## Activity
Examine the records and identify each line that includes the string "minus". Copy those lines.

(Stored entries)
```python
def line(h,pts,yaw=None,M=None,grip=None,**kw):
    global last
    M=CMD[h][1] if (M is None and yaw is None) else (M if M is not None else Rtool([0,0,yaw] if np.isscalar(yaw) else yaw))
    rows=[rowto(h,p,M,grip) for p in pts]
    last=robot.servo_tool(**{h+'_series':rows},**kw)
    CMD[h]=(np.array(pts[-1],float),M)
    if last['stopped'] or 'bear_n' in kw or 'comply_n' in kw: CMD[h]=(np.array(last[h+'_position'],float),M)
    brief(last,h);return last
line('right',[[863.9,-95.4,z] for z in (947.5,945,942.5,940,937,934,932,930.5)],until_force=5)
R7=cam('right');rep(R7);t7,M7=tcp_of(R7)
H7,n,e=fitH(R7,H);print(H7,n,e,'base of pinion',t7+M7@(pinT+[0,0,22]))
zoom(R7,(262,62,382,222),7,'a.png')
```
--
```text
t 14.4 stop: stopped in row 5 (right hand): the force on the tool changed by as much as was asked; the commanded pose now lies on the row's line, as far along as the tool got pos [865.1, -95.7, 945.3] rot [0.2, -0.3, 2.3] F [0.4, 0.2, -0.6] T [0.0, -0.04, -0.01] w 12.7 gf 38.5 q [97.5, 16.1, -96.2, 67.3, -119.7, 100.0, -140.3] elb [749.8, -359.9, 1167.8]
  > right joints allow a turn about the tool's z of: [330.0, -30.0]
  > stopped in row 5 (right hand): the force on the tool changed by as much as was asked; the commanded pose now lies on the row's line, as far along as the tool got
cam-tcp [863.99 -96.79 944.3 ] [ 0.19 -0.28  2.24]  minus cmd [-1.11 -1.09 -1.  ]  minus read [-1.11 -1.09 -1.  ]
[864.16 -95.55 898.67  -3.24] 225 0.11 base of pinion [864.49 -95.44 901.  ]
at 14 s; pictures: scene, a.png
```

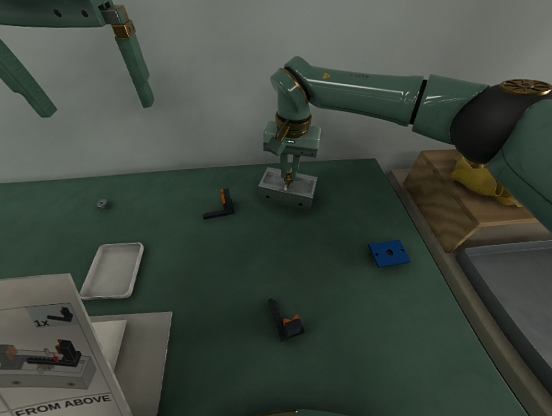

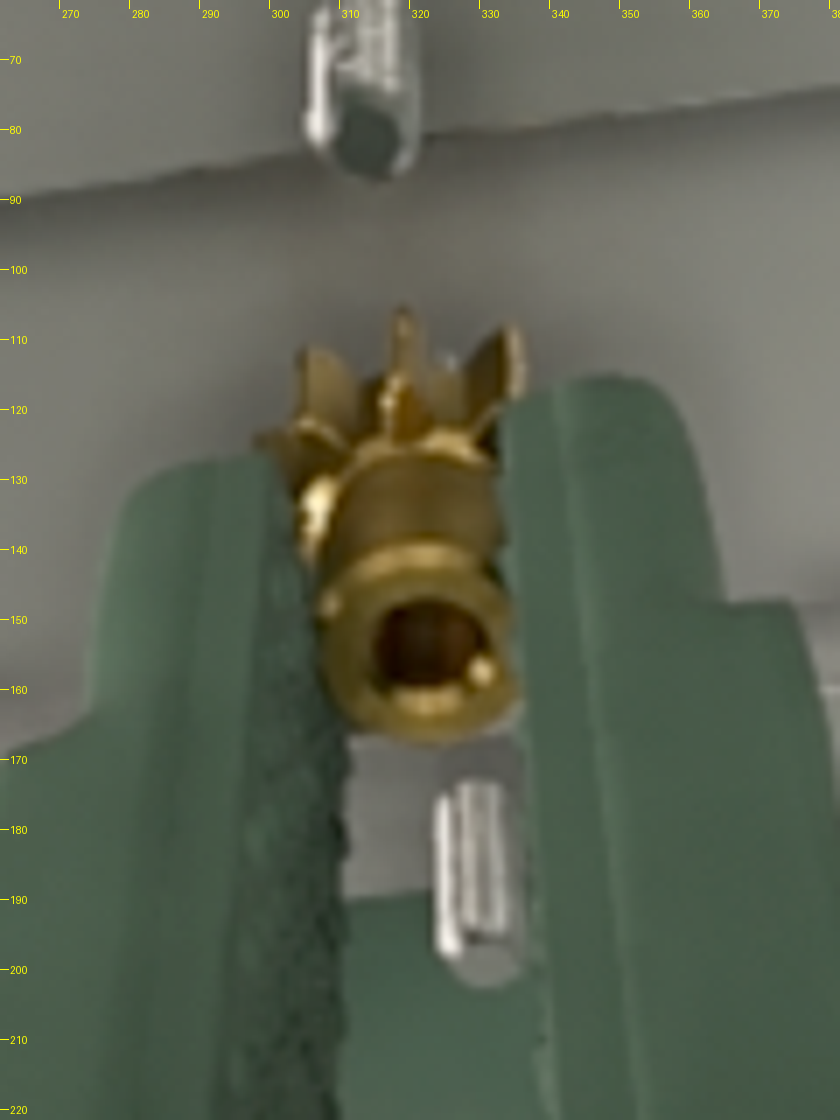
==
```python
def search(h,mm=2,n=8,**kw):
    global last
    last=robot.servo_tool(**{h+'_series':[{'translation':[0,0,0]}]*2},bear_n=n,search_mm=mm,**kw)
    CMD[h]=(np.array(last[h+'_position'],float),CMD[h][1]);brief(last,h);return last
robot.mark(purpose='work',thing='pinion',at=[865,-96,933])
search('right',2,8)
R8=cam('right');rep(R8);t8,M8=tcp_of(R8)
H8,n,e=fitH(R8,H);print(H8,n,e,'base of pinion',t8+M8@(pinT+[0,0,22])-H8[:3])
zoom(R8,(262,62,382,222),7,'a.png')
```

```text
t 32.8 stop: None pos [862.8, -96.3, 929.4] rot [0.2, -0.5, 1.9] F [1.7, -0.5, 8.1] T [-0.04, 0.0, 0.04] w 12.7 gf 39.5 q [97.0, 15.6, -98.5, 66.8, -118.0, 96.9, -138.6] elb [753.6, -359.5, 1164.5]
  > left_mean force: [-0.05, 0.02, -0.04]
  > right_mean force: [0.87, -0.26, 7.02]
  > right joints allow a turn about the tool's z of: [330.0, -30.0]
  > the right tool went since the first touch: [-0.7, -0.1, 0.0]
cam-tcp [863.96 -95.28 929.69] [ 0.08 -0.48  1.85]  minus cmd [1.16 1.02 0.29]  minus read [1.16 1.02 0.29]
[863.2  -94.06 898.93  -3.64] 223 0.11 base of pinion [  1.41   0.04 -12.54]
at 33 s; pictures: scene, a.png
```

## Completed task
cam-tcp [863.99 -96.79 944.3 ] [ 0.19 -0.28  2.24]  minus cmd [-1.11 -1.09 -1.  ]  minus read [-1.11 -1.09 -1.  ]
cam-tcp [863.96 -95.28 929.69] [ 0.08 -0.48  1.85]  minus cmd [1.16 1.02 0.29]  minus read [1.16 1.02 0.29]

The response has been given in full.